Two-time biathlon Olympic biathlon champion Martin Fourcade has spoken out against collective punishment in the current doping debate about a possible exclusion of Russia from the winter games next year.
“If it is proven that there has been institutional doping and that all athletes in Sochi (at the 2014 Winter Games/d.). Red.) should these athletes not have benefited from this,”said the 29-year-old of the French news agency AFP:” If there are only a few, then we must punish these individuals and not the entire Russian nation.
Fourcade, who has been involved in the fight against doping for a long time, finds it difficult to understand the World Anti-Doping Agency’s (WADA) approach:”I have read the McLaren report, but we no longer know what is right and what is wrong,”said the Frenchman. According to Fourcade, it is basically also a mistake to “focus the debate on Russia.”
“Russia does not have a monopoly on doping,”said Fourcade.
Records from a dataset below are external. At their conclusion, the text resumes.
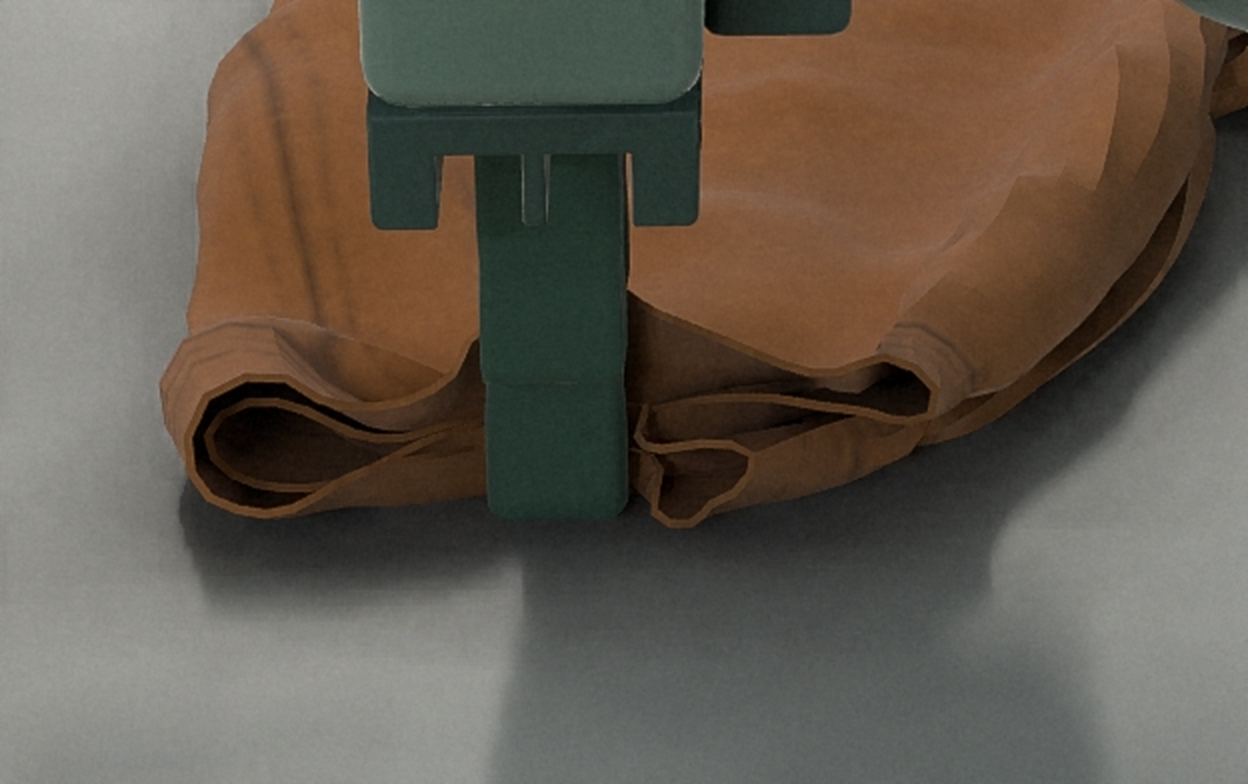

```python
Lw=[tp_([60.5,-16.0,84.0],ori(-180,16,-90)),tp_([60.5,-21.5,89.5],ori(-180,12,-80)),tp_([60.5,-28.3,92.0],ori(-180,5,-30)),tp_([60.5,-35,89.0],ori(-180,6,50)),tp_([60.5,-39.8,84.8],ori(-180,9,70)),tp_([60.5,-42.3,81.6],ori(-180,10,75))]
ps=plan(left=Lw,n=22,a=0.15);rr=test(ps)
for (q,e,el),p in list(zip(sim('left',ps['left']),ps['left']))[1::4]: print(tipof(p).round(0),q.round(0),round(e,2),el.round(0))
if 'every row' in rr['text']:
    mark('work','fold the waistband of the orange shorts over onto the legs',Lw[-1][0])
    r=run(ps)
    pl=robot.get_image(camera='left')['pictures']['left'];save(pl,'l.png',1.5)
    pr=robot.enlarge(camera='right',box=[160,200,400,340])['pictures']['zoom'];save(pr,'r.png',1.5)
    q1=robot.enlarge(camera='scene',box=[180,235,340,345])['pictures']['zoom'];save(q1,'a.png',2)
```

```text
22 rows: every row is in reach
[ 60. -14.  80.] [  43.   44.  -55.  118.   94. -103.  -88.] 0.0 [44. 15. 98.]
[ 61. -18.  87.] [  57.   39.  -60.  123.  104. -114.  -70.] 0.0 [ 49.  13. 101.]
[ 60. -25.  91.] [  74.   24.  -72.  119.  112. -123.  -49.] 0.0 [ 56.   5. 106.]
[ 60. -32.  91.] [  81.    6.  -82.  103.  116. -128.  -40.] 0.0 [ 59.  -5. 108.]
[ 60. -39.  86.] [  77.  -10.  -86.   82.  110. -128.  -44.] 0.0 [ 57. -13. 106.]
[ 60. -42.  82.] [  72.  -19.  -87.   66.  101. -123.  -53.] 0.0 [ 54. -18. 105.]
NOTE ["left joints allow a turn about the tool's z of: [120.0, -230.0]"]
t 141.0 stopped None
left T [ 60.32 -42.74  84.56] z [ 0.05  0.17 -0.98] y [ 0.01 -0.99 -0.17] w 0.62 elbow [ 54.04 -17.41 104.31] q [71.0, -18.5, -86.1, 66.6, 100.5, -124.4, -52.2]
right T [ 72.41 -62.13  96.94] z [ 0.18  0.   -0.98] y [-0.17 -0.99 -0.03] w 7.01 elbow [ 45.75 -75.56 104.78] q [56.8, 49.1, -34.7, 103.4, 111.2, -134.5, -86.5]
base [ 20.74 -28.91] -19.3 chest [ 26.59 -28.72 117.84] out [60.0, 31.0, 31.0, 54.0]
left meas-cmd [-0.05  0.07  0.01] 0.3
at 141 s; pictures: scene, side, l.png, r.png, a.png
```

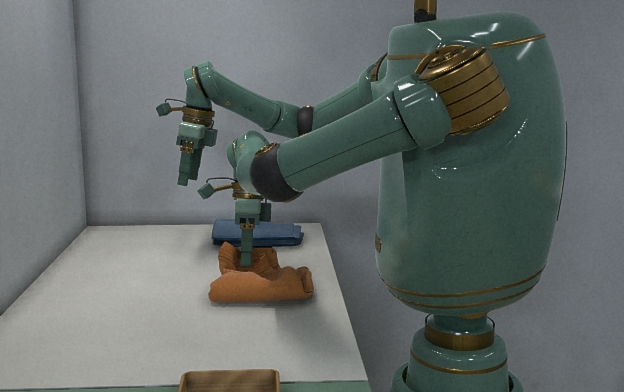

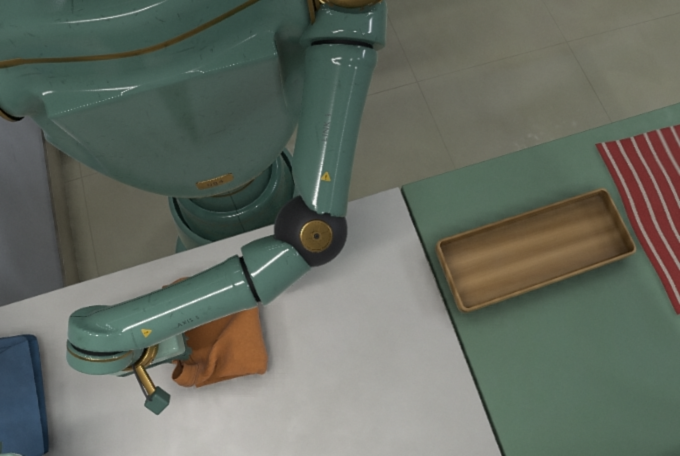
Since doping is not a purely Russian problem, Fourcade allows the argumentation to block the athletes involved, but not the whole country.
The International Olympic Committee (IOC) will decide next Tuesday on a possible expulsion of Russia from the Winter Games (9. till 25. February). So far, the so-called Oswald Commission has already banned 19 Russian athletes who competed in Sochi from participating in the Olympic Games for the rest of their lives.